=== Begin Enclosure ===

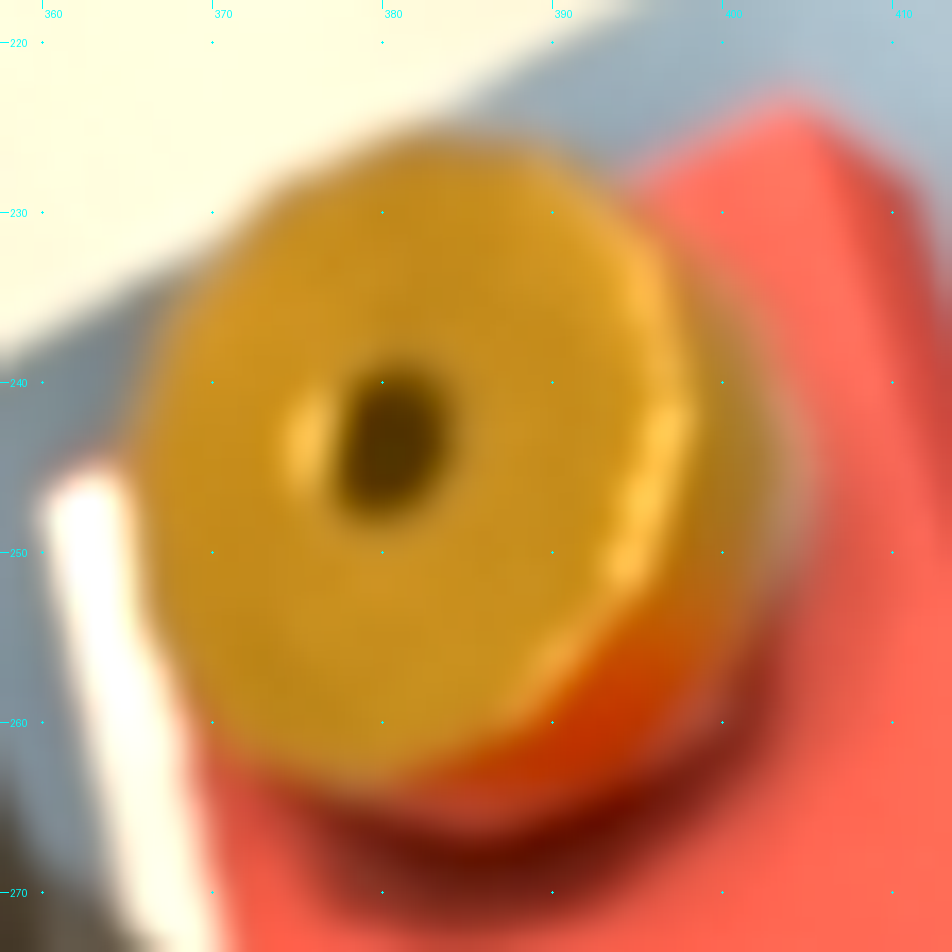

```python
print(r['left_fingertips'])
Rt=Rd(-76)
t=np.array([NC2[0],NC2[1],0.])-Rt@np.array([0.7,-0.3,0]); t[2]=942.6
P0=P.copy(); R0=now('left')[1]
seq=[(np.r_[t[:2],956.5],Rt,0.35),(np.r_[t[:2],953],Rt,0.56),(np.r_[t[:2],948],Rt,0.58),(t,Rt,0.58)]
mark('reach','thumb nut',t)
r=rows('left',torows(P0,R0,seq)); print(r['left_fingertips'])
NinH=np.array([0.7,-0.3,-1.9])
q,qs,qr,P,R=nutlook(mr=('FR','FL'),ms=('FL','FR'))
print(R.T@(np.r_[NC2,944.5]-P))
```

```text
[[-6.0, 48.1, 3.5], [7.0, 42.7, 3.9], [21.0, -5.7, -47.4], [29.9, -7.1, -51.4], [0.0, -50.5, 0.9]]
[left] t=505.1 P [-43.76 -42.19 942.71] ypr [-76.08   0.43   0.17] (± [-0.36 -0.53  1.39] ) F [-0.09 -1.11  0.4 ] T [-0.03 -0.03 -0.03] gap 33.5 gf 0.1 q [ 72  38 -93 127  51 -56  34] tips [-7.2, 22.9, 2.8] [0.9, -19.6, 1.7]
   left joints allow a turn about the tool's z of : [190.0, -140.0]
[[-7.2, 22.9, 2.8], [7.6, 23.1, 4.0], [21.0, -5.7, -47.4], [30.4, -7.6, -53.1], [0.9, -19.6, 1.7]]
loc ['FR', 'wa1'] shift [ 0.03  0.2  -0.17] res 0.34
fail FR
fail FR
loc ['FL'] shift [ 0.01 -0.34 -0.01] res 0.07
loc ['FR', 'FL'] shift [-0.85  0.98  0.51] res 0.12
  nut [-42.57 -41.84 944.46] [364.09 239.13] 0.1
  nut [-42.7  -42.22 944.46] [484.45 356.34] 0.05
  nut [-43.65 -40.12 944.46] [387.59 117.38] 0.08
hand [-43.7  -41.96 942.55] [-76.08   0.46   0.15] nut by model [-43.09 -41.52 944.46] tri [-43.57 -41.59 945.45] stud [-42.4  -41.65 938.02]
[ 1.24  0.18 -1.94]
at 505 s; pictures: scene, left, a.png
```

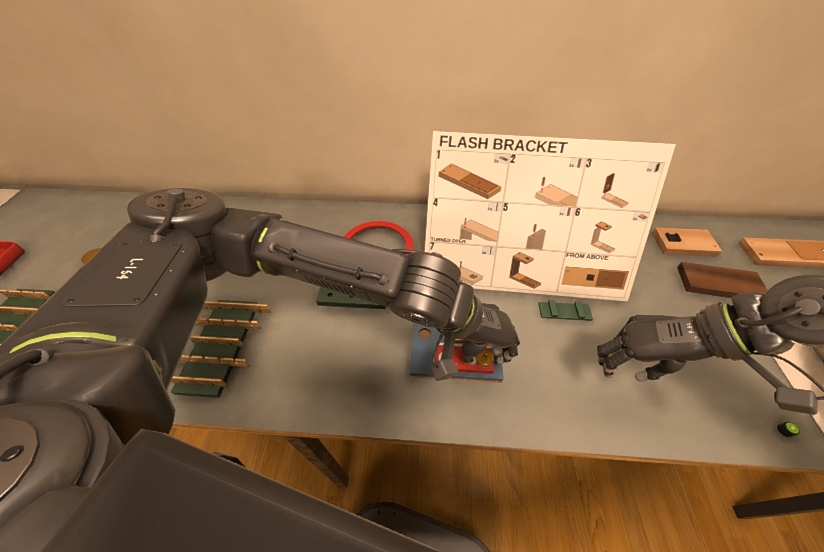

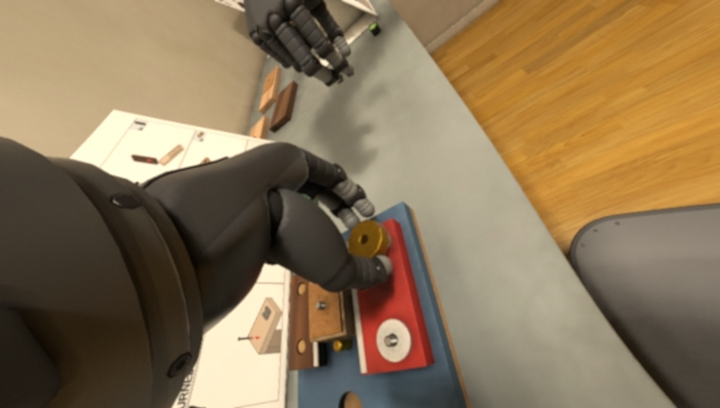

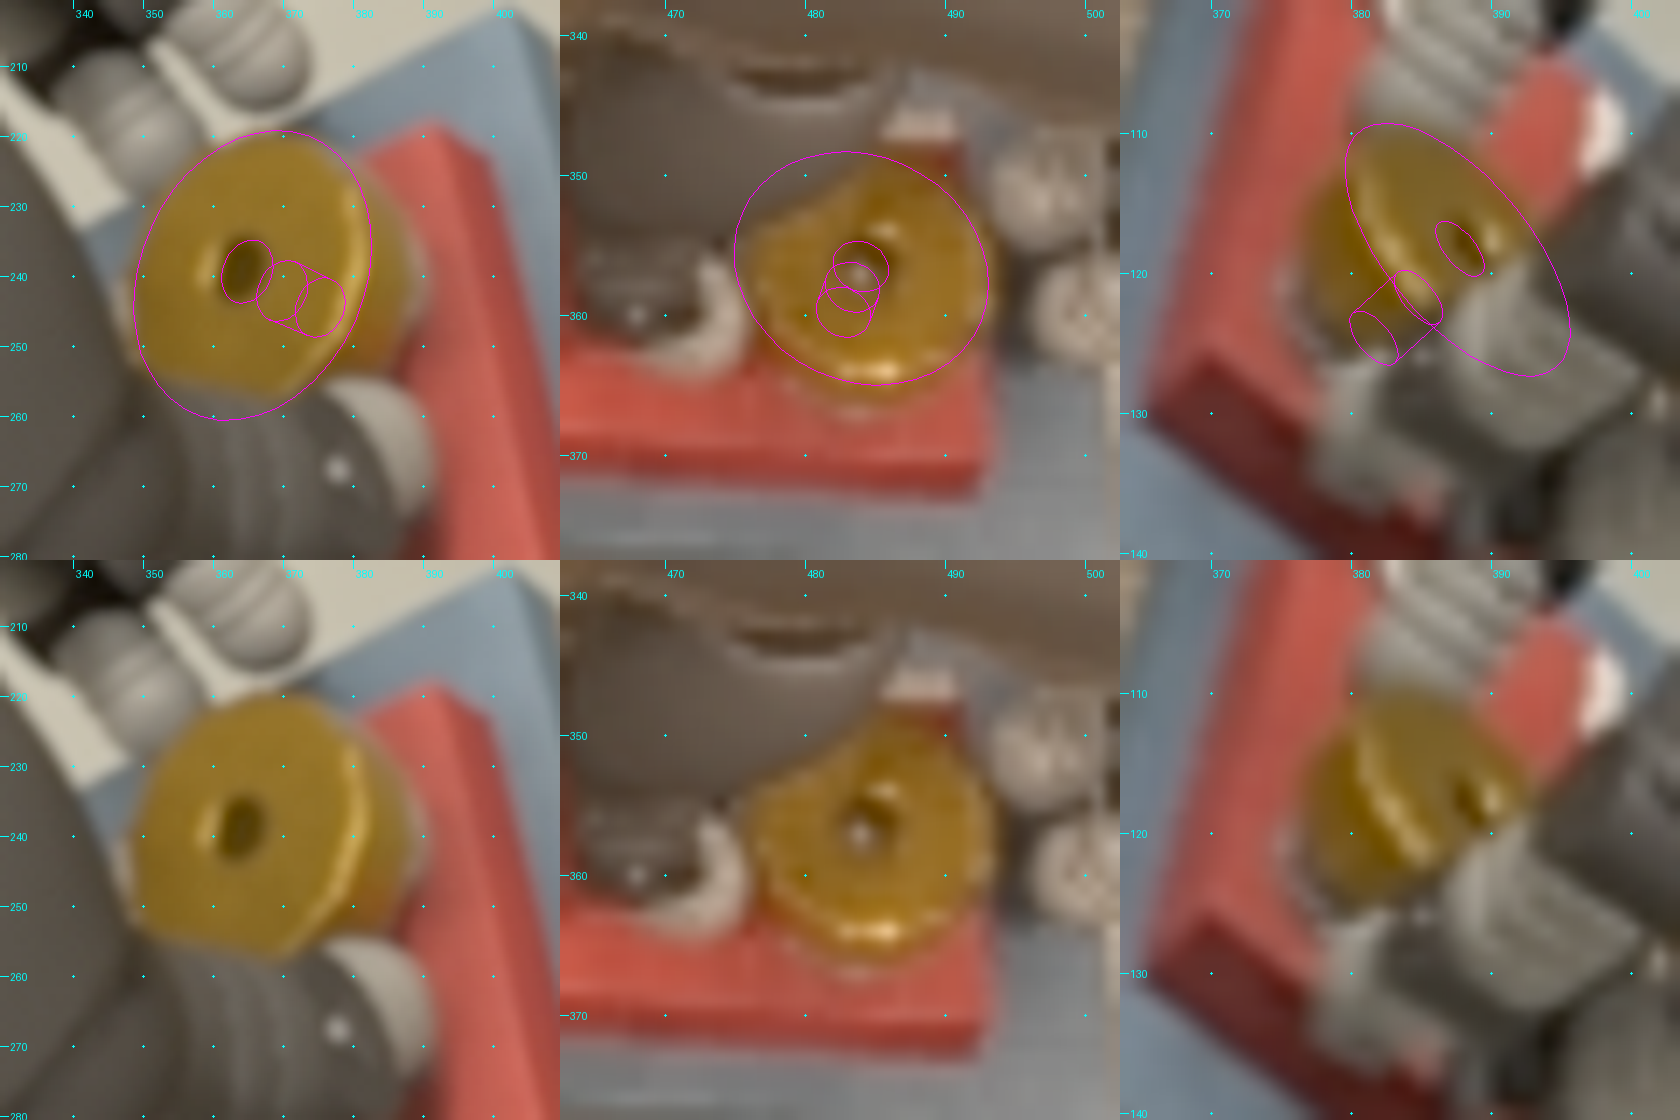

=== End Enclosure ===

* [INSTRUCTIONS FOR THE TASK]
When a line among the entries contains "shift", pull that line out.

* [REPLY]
loc ['FR', 'wa1'] shift [ 0.03  0.2  -0.17] res 0.34
loc ['FL'] shift [ 0.01 -0.34 -0.01] res 0.07
loc ['FR', 'FL'] shift [-0.85  0.98  0.51] res 0.12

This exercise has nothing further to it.